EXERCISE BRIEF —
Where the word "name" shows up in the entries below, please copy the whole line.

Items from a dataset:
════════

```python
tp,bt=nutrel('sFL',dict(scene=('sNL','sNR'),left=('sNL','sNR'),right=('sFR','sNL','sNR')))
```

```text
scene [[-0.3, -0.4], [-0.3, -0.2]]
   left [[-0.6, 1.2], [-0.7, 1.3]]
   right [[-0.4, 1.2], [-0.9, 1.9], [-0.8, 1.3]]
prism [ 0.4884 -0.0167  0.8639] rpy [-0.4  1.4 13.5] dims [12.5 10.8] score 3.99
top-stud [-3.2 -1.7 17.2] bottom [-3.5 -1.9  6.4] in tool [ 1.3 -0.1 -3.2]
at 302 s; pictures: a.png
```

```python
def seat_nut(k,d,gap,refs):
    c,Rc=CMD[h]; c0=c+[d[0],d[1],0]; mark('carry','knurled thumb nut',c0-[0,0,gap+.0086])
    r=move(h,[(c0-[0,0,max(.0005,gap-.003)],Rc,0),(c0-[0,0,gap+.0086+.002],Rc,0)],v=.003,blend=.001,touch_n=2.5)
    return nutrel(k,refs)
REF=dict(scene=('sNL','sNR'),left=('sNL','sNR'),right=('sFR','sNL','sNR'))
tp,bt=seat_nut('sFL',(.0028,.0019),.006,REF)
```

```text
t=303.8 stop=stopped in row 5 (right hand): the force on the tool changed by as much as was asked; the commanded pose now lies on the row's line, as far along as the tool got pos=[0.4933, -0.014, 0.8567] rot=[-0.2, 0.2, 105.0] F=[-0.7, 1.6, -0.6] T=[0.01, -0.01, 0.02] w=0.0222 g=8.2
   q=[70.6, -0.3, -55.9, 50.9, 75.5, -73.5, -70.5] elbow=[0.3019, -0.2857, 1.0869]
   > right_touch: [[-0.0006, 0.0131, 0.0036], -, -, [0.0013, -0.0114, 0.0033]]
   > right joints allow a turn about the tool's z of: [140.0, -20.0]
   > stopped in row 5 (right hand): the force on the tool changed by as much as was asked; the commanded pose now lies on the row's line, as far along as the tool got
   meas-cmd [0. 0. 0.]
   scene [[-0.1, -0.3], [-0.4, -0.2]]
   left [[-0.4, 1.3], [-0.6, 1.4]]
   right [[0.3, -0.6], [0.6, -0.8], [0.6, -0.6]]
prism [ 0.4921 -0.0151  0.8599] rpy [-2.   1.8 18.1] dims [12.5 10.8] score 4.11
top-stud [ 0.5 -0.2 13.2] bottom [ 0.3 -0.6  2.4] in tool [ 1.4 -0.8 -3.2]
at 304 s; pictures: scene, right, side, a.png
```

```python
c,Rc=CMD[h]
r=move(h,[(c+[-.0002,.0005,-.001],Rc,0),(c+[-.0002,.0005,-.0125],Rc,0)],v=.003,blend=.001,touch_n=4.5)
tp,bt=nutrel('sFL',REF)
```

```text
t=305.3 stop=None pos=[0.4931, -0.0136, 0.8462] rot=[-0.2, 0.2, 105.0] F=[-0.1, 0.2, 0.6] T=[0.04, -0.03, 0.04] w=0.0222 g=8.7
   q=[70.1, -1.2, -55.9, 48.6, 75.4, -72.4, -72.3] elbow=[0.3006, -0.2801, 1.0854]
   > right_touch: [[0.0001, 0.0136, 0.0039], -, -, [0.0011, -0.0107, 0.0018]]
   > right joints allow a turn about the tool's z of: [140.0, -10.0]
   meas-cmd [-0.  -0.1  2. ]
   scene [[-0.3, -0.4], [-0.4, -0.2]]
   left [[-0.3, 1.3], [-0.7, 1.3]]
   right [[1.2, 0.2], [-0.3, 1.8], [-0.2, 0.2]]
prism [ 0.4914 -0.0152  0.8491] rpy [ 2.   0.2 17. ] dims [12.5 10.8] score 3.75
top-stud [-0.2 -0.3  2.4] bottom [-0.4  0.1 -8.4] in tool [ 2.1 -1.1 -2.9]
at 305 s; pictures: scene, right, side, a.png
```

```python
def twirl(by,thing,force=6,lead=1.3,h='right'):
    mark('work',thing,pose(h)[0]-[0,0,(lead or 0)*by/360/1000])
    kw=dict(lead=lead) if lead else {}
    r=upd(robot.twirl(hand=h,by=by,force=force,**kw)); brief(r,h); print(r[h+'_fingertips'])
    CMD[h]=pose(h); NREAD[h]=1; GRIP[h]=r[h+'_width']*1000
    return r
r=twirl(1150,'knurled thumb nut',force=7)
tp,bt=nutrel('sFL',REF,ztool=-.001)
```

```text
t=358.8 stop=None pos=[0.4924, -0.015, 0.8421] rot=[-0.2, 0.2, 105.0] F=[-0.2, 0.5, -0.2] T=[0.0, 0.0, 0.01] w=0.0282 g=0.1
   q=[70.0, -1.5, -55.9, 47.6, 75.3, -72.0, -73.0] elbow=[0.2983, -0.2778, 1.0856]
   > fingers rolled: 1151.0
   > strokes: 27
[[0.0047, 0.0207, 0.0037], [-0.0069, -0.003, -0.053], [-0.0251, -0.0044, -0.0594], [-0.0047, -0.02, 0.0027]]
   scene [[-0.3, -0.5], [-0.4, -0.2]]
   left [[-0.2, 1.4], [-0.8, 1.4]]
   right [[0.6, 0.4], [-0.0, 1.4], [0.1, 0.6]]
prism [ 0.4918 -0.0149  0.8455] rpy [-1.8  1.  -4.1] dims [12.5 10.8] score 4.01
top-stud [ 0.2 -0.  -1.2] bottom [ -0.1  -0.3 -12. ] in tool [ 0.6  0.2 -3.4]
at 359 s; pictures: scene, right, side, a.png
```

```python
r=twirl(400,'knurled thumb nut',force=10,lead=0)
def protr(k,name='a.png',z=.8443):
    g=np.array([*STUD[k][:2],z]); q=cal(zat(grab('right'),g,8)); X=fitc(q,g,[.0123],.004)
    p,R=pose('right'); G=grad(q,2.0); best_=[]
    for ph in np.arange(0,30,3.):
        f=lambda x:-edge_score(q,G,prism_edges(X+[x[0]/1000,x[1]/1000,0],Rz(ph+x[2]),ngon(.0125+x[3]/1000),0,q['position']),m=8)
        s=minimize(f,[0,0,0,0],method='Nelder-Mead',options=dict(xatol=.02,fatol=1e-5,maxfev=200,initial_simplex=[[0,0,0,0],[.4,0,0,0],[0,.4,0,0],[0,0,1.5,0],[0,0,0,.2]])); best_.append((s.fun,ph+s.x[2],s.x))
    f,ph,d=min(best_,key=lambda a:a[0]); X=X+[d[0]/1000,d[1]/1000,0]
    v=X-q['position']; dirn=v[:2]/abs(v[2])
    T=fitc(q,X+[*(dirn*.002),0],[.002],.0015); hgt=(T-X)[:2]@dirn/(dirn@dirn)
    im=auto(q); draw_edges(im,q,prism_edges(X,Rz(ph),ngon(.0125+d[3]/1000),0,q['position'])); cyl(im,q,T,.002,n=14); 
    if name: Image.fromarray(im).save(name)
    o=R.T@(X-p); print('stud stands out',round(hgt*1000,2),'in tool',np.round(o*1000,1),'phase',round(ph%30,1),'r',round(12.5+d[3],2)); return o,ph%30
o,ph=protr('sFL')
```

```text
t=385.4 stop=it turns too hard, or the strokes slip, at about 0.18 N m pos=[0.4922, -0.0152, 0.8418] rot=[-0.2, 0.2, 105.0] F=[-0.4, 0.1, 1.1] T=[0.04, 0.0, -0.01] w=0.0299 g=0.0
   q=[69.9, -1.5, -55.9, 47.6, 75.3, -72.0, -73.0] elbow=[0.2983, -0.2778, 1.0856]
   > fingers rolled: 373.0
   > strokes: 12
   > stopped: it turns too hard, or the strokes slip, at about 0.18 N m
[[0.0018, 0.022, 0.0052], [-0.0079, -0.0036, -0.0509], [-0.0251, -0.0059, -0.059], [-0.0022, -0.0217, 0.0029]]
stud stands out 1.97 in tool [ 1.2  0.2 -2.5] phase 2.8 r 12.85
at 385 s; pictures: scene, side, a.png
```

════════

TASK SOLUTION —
def protr(k,name='a.png',z=.8443):
    if name: Image.fromarray(im).save(name)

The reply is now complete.